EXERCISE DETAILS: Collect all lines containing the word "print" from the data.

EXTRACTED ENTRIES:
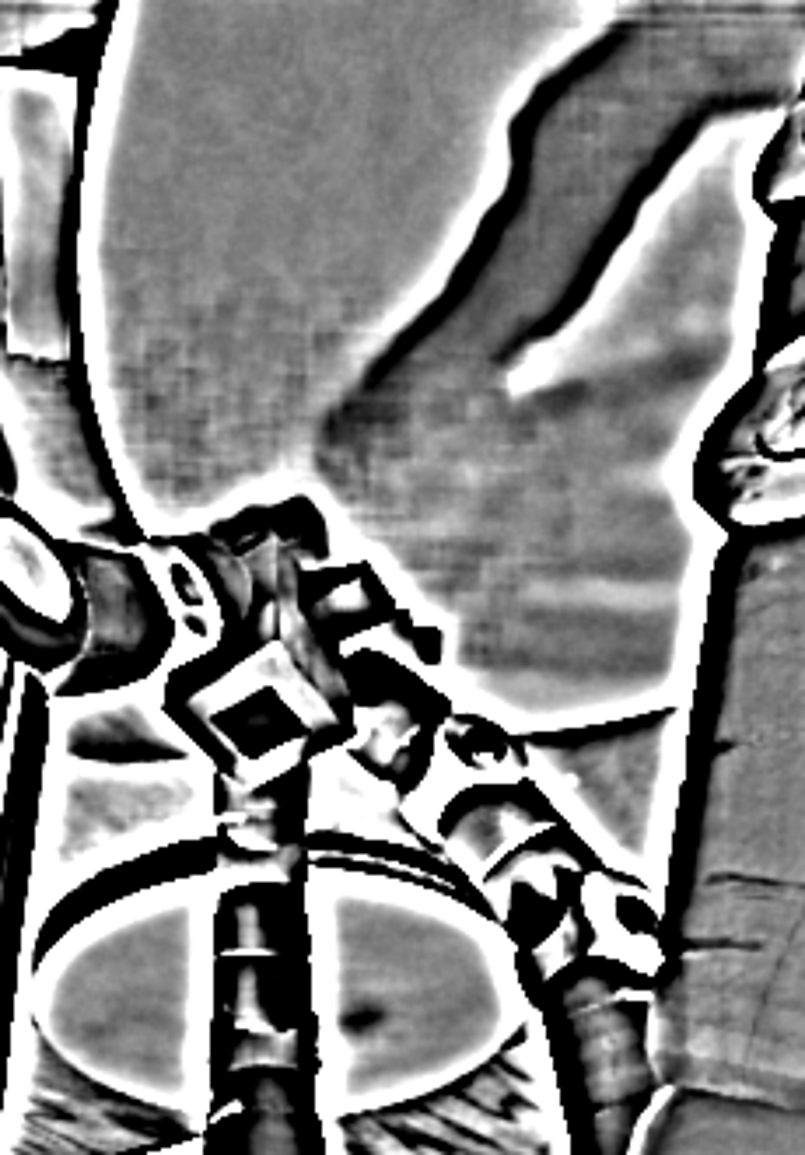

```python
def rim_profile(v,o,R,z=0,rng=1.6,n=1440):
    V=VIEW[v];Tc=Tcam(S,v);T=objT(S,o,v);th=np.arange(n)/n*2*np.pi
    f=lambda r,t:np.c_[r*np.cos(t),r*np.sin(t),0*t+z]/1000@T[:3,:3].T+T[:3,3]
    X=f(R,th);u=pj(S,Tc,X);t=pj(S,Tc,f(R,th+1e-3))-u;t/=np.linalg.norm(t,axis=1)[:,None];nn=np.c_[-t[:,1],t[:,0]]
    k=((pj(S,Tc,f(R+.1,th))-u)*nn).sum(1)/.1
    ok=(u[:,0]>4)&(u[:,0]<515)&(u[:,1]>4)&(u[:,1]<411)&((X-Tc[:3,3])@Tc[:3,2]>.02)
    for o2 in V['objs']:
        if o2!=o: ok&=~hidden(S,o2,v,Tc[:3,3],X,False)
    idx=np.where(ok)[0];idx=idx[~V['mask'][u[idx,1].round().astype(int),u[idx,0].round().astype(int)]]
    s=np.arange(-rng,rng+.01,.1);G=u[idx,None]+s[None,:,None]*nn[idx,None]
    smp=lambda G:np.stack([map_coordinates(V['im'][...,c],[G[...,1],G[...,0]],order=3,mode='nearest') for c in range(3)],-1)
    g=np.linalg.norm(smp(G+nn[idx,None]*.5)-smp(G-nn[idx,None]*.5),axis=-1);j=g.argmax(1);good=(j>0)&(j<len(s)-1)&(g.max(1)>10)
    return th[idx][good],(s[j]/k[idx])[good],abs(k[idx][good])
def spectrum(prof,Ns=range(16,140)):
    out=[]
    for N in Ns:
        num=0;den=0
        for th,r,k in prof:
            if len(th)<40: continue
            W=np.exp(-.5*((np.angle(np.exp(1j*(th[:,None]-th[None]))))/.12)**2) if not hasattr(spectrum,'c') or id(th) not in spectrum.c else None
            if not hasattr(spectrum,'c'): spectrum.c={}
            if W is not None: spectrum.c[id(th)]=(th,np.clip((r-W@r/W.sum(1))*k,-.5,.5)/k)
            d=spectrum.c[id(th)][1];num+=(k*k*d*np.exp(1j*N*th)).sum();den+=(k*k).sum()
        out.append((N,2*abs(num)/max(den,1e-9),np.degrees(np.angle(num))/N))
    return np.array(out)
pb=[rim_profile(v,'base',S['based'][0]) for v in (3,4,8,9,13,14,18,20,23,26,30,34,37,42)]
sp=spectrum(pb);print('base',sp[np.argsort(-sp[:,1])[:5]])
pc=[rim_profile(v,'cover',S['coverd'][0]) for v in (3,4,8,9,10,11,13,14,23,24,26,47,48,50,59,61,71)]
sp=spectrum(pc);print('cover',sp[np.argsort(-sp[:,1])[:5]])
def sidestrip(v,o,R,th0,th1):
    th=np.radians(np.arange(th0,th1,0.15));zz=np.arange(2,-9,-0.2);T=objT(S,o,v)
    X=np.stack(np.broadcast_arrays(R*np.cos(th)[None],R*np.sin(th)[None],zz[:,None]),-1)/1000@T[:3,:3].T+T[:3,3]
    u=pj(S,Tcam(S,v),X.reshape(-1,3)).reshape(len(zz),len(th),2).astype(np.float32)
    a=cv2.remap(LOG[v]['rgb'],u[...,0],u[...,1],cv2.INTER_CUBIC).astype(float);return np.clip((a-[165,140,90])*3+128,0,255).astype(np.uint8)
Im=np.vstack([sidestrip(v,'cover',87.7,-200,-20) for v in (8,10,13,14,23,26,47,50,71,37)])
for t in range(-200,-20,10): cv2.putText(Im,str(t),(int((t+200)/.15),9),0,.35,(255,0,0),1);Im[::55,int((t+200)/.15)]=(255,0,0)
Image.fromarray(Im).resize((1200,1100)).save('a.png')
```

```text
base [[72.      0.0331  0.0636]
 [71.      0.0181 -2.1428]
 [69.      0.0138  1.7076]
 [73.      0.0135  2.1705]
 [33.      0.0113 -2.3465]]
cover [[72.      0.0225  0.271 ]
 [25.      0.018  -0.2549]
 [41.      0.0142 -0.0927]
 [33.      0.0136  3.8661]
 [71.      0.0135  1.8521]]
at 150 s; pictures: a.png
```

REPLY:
sp=spectrum(pb);print('base',sp[np.argsort(-sp[:,1])[:5]])
sp=spectrum(pc);print('cover',sp[np.argsort(-sp[:,1])[:5]])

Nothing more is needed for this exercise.